Он молча посмотрел на клуб ароматного дыма.

– Пожалуй, да. А почему вас так интересует список рекомендуемой Ронни литературы? Он посмотрел мне в глаза.

– "Парижская форель" лежала у Дженнифер Дейтон возле кровати. В книжке оказалось стихотворение, которое, я думаю, написал для нее Уоддел. Это не существенно. Просто интересно.

– Существенно, иначе вы бы об этом не спросили. Вы считаете, что Ронни, вероятно, посоветовал прочесть роман ей по тем же самым причинам, что и мне. Ему казалось, что он похож на его историю. И это возвращает нас к вопросу о том, что же он мог рассказать мисс Дейтон. Другими словами, какую его тайну она унесла с собой?
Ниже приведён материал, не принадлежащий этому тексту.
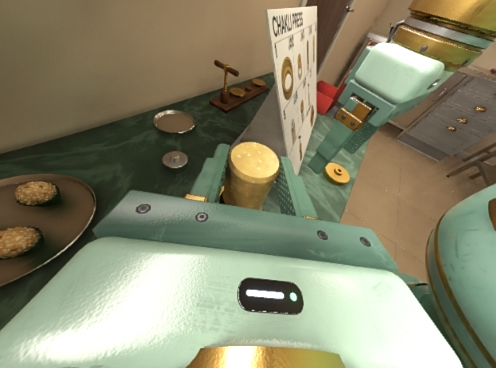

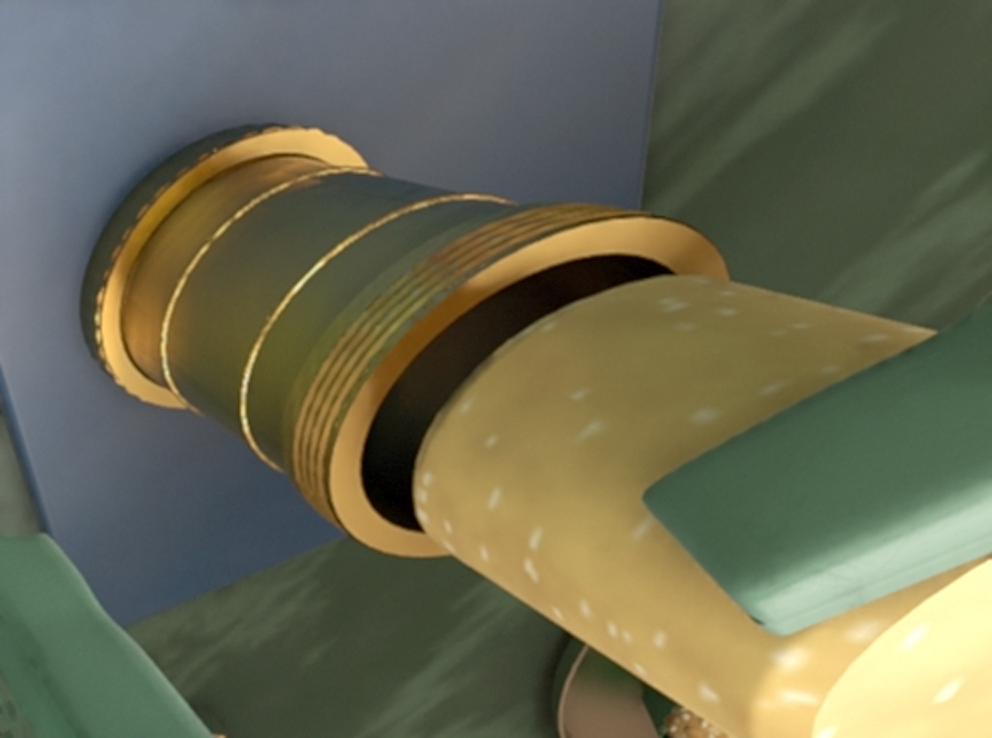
– И какие же у вас мысли на этот счет, мистер Грумэн?

– Я думаю, скрывались какие-то злостные нарушения и волею судьбы Ронни оказался посвященным в то, что происходило. Возможно, это связано с тюремными порядками, с процветающей там коррупцией. Жаль, хотелось бы знать.
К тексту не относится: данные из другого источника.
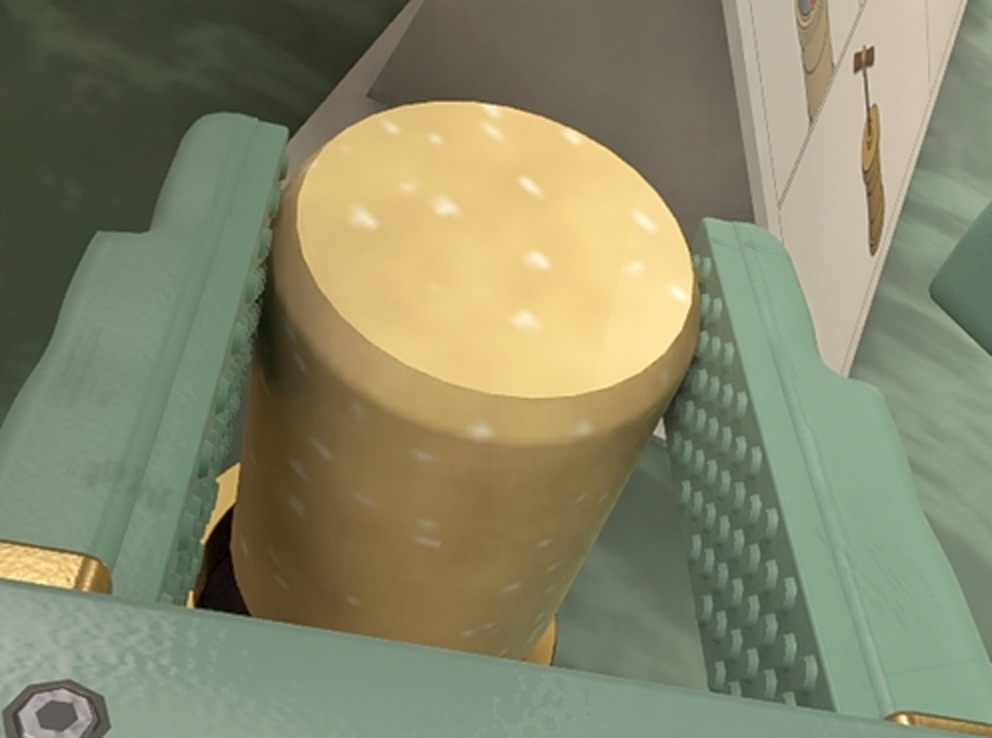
– Но зачем что-то скрывать перед смертью? Почему бы не рискнуть и не рассказать обо всем?

– Это было бы, пожалуй, самым логичным из всего, что можно придумать. И вот теперь, когда я терпеливо и красноречиво ответил на ваши пытливые расспросы вам, может быть, удастся лучше понять, почему я так ревностно выяснял о возможных нарушениях в отношении Ронни до его казни. Возможно, вы теперь лучше поймете, почему я являюсь таким страстным противником смертной казни, считаю ее жестокой и противоестественной мерой наказания. Тем более, если к этому еще прилагаются синяки, ссадины и кровотечения из носа.
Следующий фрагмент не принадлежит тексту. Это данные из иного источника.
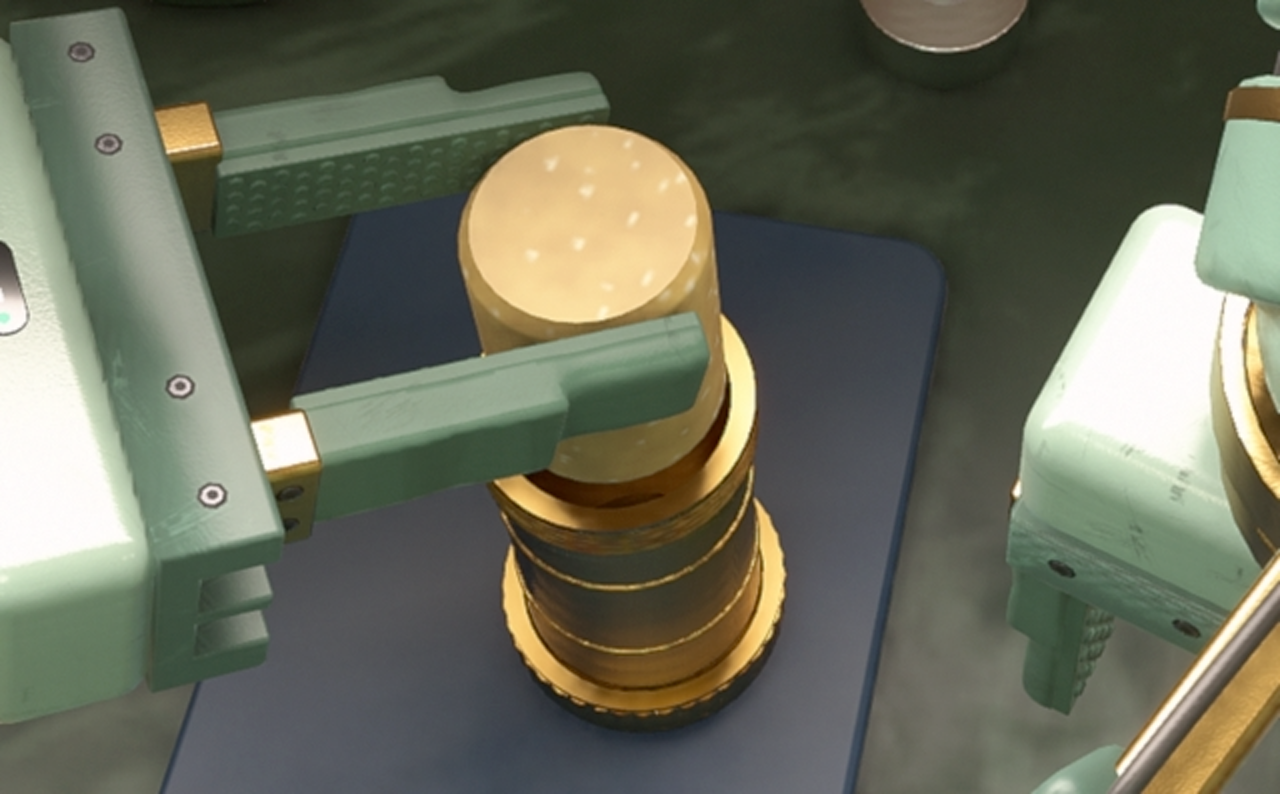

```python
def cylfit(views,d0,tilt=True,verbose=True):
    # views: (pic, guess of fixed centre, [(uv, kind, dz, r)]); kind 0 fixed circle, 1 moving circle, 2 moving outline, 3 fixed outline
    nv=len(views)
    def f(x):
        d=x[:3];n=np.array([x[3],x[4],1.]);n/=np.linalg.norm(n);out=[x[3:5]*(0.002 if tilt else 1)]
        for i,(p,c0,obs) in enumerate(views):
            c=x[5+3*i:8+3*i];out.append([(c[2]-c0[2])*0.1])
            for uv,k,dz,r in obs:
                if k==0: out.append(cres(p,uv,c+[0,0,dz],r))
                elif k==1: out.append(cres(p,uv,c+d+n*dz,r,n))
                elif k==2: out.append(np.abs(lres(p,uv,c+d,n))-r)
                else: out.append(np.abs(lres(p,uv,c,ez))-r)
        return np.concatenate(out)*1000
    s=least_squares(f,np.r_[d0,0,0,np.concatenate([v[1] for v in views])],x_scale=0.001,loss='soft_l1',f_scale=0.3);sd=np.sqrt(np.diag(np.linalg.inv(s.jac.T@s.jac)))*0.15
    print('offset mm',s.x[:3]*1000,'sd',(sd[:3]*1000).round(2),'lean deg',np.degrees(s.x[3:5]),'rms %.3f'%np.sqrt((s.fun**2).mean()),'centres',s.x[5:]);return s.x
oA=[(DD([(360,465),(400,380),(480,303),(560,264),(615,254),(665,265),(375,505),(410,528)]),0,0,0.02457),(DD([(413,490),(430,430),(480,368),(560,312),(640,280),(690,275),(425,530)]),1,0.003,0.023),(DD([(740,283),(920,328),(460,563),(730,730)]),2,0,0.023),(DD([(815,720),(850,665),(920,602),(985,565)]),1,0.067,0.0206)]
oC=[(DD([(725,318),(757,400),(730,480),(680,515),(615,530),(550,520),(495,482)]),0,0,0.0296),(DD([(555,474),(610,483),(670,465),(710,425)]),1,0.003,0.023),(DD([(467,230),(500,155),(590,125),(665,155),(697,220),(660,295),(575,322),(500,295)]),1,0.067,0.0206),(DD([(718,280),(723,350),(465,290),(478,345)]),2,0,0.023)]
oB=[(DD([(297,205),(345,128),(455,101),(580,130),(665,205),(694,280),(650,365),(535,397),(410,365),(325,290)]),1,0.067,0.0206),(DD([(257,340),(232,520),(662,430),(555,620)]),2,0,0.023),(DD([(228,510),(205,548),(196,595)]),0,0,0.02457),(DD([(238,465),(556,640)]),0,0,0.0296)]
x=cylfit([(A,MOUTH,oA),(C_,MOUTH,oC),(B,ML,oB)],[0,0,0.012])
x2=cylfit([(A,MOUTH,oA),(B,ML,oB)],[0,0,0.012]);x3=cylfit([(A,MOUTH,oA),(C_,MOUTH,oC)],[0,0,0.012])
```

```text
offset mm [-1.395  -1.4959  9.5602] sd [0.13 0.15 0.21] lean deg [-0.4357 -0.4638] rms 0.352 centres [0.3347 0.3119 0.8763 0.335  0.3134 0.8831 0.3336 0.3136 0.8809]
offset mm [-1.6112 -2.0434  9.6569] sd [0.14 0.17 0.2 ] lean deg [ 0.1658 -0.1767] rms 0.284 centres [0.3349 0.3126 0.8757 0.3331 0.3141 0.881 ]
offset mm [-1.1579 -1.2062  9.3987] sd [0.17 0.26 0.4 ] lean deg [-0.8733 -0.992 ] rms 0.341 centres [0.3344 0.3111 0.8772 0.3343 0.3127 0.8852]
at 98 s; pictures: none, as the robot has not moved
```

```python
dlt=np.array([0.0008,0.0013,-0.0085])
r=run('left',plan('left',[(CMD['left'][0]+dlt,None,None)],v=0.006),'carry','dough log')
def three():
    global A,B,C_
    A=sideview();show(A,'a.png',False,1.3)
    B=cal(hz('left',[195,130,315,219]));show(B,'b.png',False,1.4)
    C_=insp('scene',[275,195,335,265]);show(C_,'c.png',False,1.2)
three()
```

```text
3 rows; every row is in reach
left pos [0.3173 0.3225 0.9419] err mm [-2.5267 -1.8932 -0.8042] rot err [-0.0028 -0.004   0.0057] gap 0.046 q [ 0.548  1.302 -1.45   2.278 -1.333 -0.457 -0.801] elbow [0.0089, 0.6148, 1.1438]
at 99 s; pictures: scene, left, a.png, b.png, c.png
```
– Ничто не указывало на физическую расправу, – сказала я. – Наркотиков мы тоже не обнаружили. Вы же получили мой отчет.

– Весьма уклончиво, – заметил Грумэн, выбивая из трубки остатки табака. – Вы сегодня пришли сюда, потому что что-то от меня хотите. Я многое рассказал вам в диалоге, который вовсе не обязан был с вами вести. Однако я сам хотел этого, потому что постоянно стремлюсь к справедливости и правде, несмотря на то, каким могу казаться вам. И есть еще одна причина. Моя бывшая студентка попала в беду.

– Если вы имеете в виду меня, то, позвольте, я напомню вам ваши же слова. Не делайте предположений.

– Думаю, это не предположение.

– В таком случае я должна признаться в полном недоумении по поводу столь неожиданного приступа благотворительности, которую вы, по вашим словам, демонстрируете по отношению к вашей бывшей студентке. Честно говоря, мистер Грумэн, слово «благотворительность» у меня никогда не ассоциировалось с вами.

– В таком случае вы, вероятно, не понимаете полного смысла этого слова. Акт или чувство доброй воли, пожертвование в пользу нуждающегося. Благотворительность заключается в том, чтобы давать кому– то, в чем он нуждается и что ты хочешь ему дать. Я всегда давал вам то, в чем вы нуждались. Я давал вам то, что вам нужно, когда вы были студенткой, и я даю вам то, что вам нужно, сегодня, хотя выглядит это по-разному, потому как разнятся и нужды.